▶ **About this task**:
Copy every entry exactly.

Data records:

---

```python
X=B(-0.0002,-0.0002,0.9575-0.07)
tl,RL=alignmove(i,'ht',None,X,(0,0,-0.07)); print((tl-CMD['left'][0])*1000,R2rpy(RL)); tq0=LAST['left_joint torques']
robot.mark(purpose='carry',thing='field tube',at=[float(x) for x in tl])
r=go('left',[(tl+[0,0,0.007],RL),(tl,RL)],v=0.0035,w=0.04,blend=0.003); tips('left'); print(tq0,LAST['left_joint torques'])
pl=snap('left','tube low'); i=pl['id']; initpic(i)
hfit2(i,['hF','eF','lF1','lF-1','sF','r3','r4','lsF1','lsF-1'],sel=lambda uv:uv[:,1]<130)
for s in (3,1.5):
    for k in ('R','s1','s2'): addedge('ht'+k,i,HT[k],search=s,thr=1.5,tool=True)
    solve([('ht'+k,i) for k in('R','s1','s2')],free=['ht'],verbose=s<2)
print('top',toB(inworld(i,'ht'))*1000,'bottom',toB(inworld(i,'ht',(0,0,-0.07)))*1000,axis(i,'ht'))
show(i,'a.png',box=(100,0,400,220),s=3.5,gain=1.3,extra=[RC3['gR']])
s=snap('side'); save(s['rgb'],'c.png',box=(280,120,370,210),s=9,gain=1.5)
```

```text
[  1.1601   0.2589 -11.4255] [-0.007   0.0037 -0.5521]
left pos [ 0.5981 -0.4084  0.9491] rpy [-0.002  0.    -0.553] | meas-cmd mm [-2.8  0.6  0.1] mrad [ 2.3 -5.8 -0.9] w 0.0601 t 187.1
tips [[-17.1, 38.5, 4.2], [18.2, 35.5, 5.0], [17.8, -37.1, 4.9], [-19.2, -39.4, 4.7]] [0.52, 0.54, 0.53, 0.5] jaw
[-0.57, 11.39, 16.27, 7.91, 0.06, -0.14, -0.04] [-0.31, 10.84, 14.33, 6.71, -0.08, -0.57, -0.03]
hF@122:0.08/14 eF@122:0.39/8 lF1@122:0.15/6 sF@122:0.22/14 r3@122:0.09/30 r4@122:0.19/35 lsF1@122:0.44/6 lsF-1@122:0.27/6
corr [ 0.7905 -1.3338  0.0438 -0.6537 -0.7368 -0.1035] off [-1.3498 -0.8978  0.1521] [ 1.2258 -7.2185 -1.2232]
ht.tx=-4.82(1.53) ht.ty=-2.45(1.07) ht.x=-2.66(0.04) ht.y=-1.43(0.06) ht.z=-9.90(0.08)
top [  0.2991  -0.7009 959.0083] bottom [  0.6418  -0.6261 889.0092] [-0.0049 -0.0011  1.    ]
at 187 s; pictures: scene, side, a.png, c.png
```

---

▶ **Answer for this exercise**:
```python
X=B(-0.0002,-0.0002,0.9575-0.07)
tl,RL=alignmove(i,'ht',None,X,(0,0,-0.07)); print((tl-CMD['left'][0])*1000,R2rpy(RL)); tq0=LAST['left_joint torques']
robot.mark(purpose='carry',thing='field tube',at=[float(x) for x in tl])
r=go('left',[(tl+[0,0,0.007],RL),(tl,RL)],v=0.0035,w=0.04,blend=0.003); tips('left'); print(tq0,LAST['left_joint torques'])
pl=snap('left','tube low'); i=pl['id']; initpic(i)
hfit2(i,['hF','eF','lF1','lF-1','sF','r3','r4','lsF1','lsF-1'],sel=lambda uv:uv[:,1]<130)
for s in (3,1.5):
    for k in ('R','s1','s2'): addedge('ht'+k,i,HT[k],search=s,thr=1.5,tool=True)
    solve([('ht'+k,i) for k in('R','s1','s2')],free=['ht'],verbose=s<2)
print('top',toB(inworld(i,'ht'))*1000,'bottom',toB(inworld(i,'ht',(0,0,-0.07)))*1000,axis(i,'ht'))
show(i,'a.png',box=(100,0,400,220),s=3.5,gain=1.3,extra=[RC3['gR']])
s=snap('side'); save(s['rgb'],'c.png',box=(280,120,370,210),s=9,gain=1.5)
```

```text
[  1.1601   0.2589 -11.4255] [-0.007   0.0037 -0.5521]
left pos [ 0.5981 -0.4084  0.9491] rpy [-0.002  0.    -0.553] | meas-cmd mm [-2.8  0.6  0.1] mrad [ 2.3 -5.8 -0.9] w 0.0601 t 187.1
tips [[-17.1, 38.5, 4.2], [18.2, 35.5, 5.0], [17.8, -37.1, 4.9], [-19.2, -39.4, 4.7]] [0.52, 0.54, 0.53, 0.5] jaw
[-0.57, 11.39, 16.27, 7.91, 0.06, -0.14, -0.04] [-0.31, 10.84, 14.33, 6.71, -0.08, -0.57, -0.03]
hF@122:0.08/14 eF@122:0.39/8 lF1@122:0.15/6 sF@122:0.22/14 r3@122:0.09/30 r4@122:0.19/35 lsF1@122:0.44/6 lsF-1@122:0.27/6
corr [ 0.7905 -1.3338  0.0438 -0.6537 -0.7368 -0.1035] off [-1.3498 -0.8978  0.1521] [ 1.2258 -7.2185 -1.2232]
ht.tx=-4.82(1.53) ht.ty=-2.45(1.07) ht.x=-2.66(0.04) ht.y=-1.43(0.06) ht.z=-9.90(0.08)
top [  0.2991  -0.7009 959.0083] bottom [  0.6418  -0.6261 889.0092] [-0.0049 -0.0011  1.    ]
at 187 s; pictures: scene, side, a.png, c.png
```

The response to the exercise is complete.